Our data file covers a 2-second window (153–155 s) sampled at 100 kHz — that’s 200,000 current measurements. The data has been lightly smoothed (20-point moving average), so we can jump straight into analysis.

Question: Why might watching a single molecule reveal information that an ensemble measurement cannot? Think about what happens when you average over trillions of molecules.

Type your answer here, replacing this text.

2. Loading the Data¶

Our data is stored in a TDMS file (a LabVIEW format). We use the nptdms library to read it. The file contains three channels:

CleanSwitch — the smoothed current trace (200,000 samples)
EventState — pre-detected state labels (0 or 1 for each event)
EventDuration — duration of each event in samples

Run the following cell to load the data.

# Run this cell
from nptdms import TdmsFile

DATA_PATH = "Data/Time 153 to 155s State 2 Smooth 20 Supp 15.tdms"
tdms = TdmsFile.read(DATA_PATH)

# Show file structure
for group in tdms.groups():
    print(f"Group: '{group.name}'")
    for ch in group.channels():
        print(f"  Channel: '{ch.name}'  —  {len(ch)} samples")
        for prop in ch.properties:
            print(f"    {prop}: {ch.properties[prop]}")

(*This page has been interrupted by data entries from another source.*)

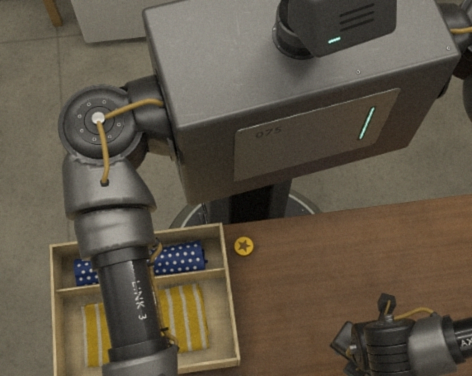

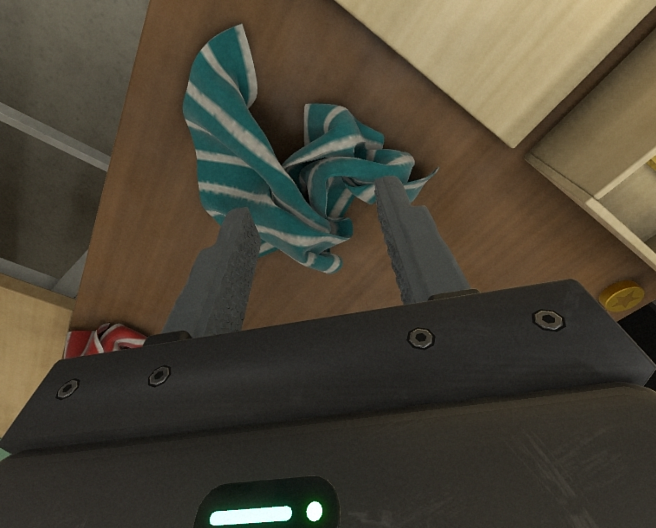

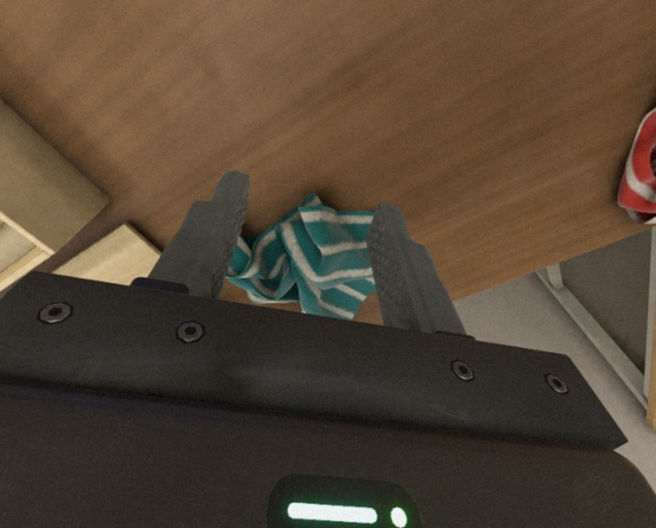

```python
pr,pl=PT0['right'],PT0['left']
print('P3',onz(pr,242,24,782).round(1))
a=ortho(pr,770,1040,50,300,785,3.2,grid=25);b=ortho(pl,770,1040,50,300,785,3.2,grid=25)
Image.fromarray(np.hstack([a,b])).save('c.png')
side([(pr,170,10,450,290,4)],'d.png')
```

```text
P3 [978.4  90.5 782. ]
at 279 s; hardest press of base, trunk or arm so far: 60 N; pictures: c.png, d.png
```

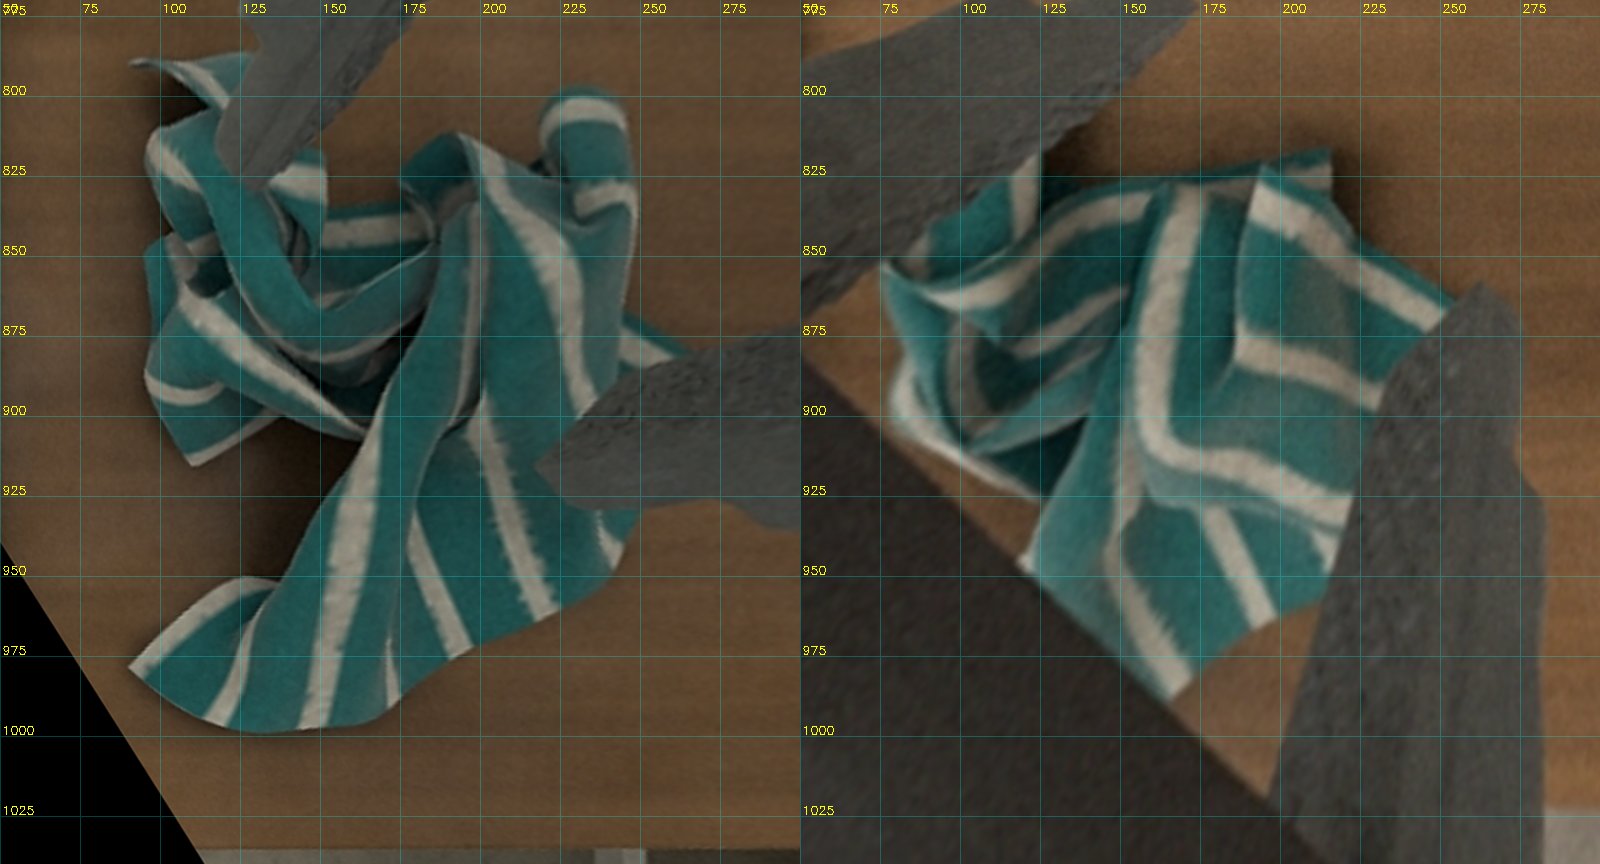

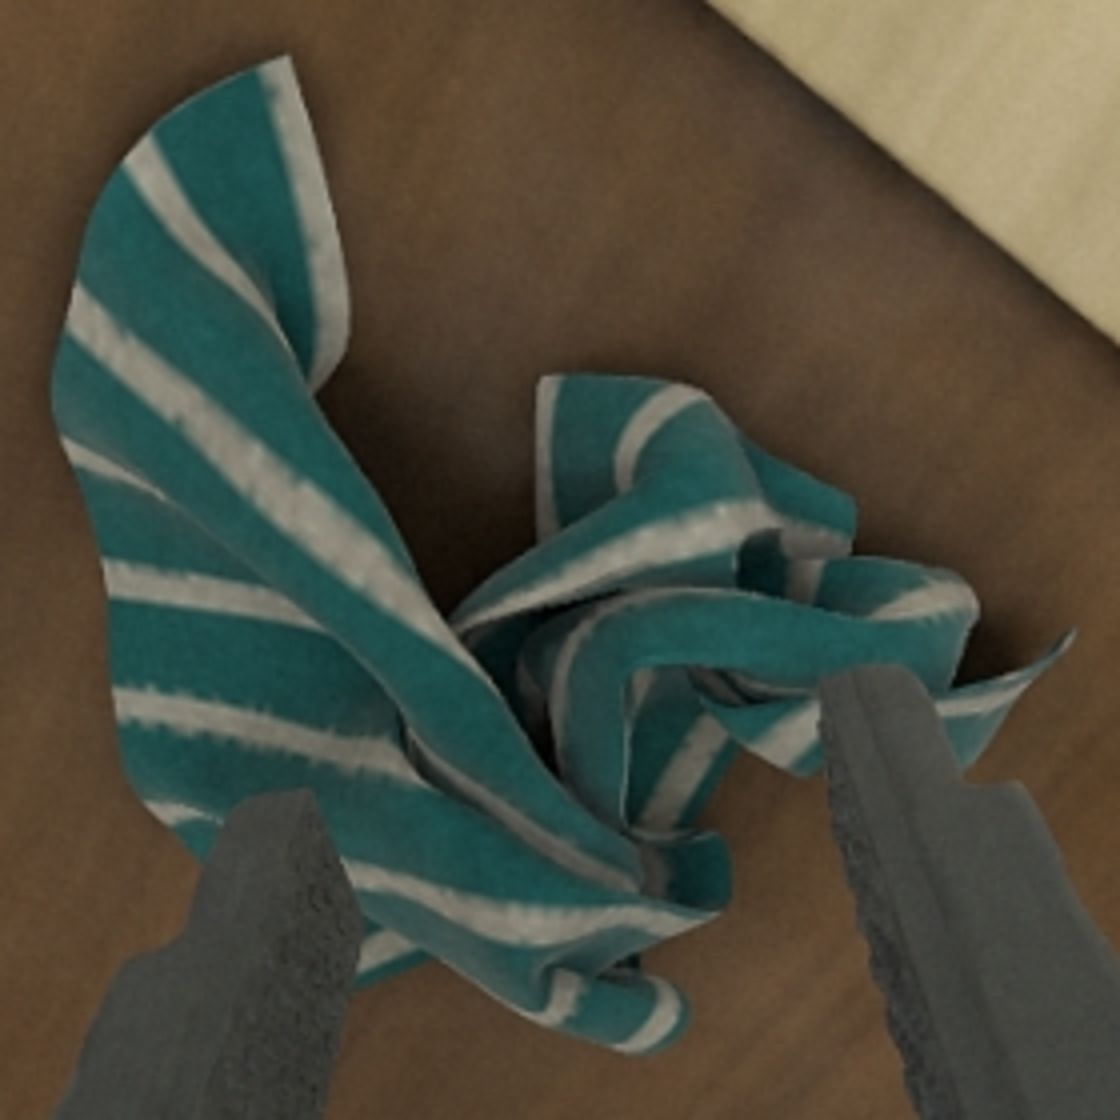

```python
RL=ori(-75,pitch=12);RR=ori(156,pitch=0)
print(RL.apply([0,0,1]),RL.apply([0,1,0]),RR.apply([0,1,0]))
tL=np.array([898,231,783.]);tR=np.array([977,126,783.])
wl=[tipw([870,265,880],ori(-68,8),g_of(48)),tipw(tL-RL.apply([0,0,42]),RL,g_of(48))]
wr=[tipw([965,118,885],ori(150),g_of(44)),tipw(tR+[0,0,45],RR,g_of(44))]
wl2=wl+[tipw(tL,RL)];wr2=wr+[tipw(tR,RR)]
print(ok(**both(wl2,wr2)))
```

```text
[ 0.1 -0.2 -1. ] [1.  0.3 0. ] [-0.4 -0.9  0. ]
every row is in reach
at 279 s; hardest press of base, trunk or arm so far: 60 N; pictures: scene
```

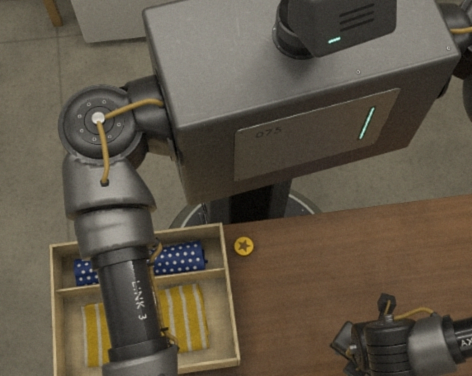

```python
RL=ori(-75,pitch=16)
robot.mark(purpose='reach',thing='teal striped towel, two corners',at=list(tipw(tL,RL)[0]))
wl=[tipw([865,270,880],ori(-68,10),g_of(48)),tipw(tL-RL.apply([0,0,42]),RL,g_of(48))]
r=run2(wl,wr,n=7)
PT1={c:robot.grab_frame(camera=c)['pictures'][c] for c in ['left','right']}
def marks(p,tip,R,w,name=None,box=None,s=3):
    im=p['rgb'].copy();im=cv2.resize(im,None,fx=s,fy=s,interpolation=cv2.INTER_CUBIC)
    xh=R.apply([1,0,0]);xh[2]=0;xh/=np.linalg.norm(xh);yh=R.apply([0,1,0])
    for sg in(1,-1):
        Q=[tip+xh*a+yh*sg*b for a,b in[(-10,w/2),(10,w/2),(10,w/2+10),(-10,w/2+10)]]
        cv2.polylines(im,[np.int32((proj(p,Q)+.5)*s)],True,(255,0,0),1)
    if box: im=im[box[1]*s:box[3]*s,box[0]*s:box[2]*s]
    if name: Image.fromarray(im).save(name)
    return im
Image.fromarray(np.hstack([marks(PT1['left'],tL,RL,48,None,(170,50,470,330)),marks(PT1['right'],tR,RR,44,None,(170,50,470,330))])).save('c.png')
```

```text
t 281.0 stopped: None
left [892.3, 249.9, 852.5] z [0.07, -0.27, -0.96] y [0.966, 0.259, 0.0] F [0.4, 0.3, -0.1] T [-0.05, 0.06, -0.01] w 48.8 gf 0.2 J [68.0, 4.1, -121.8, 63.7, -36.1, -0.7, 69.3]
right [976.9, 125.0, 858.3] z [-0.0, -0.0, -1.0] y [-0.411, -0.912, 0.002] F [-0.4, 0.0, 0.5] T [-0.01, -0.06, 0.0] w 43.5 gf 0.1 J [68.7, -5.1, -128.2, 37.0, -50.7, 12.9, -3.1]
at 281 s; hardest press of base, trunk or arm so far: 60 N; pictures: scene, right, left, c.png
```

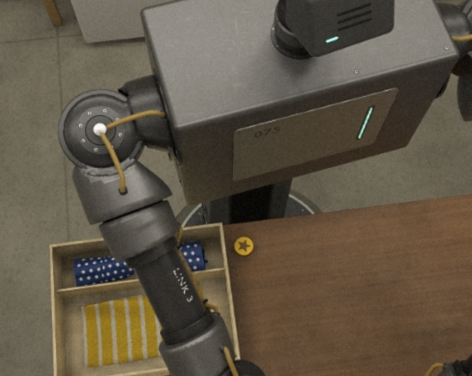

Group: 'Switching analysis'
  Channel: 'CleanSwitch'  —  200000 samples
    wf_start_time: 1904-01-01T00:00:00.000000
    wf_start_offset: 0.0
    wf_increment: 9.999999999999972e-06
    wf_samples: 100000
    NI_ChannelName: CleanSwitch
  Channel: 'EventState'  —  100 samples
    wf_start_time: 1904-01-01T00:00:00.000000
    wf_start_offset: 0.0
    wf_increment: 1.0
    wf_samples: 66
    NI_ChannelName: EventState
  Channel: 'EventDuration'  —  100 samples
    wf_start_time: 1904-01-01T00:00:00.000000
    wf_start_offset: 0.0
    wf_increment: 1.0
    wf_samples: 66
    NI_ChannelName: EventDuration

Now let’s extract the three channels and convert to convenient units.

# Run this cell
group = tdms["Switching analysis"]

current_raw   = group["CleanSwitch"][:]     # Current trace in Amps
event_state   = group["EventState"][:]      # 0 or 1 per event
event_dur     = group["EventDuration"][:]   # Duration in samples

# Physical parameters
sampling_rate = 100_000                     # 100 kHz
dt = 1.0 / sampling_rate                   # 10 µs per sample

# Convert current to nanoamps for readability
current_nA = current_raw * 1e9

# Time axis in milliseconds
time_ms = np.arange(len(current_nA)) * dt * 1000

# Valid events (first 66 per metadata)
n_events = 66
states    = event_state[:n_events].astype(int)
durations = event_dur[:n_events]

print(f"Current trace : {len(current_nA):,} samples  ({time_ms[-1]/1000:.1f} s)")
print(f"Current range : {current_nA.min():.2f} – {current_nA.max():.2f} nA")
print(f"Valid events  : {n_events}")
print(f"  State 0 events: {np.sum(states == 0)}")
print(f"  State 1 events: {np.sum(states == 1)}")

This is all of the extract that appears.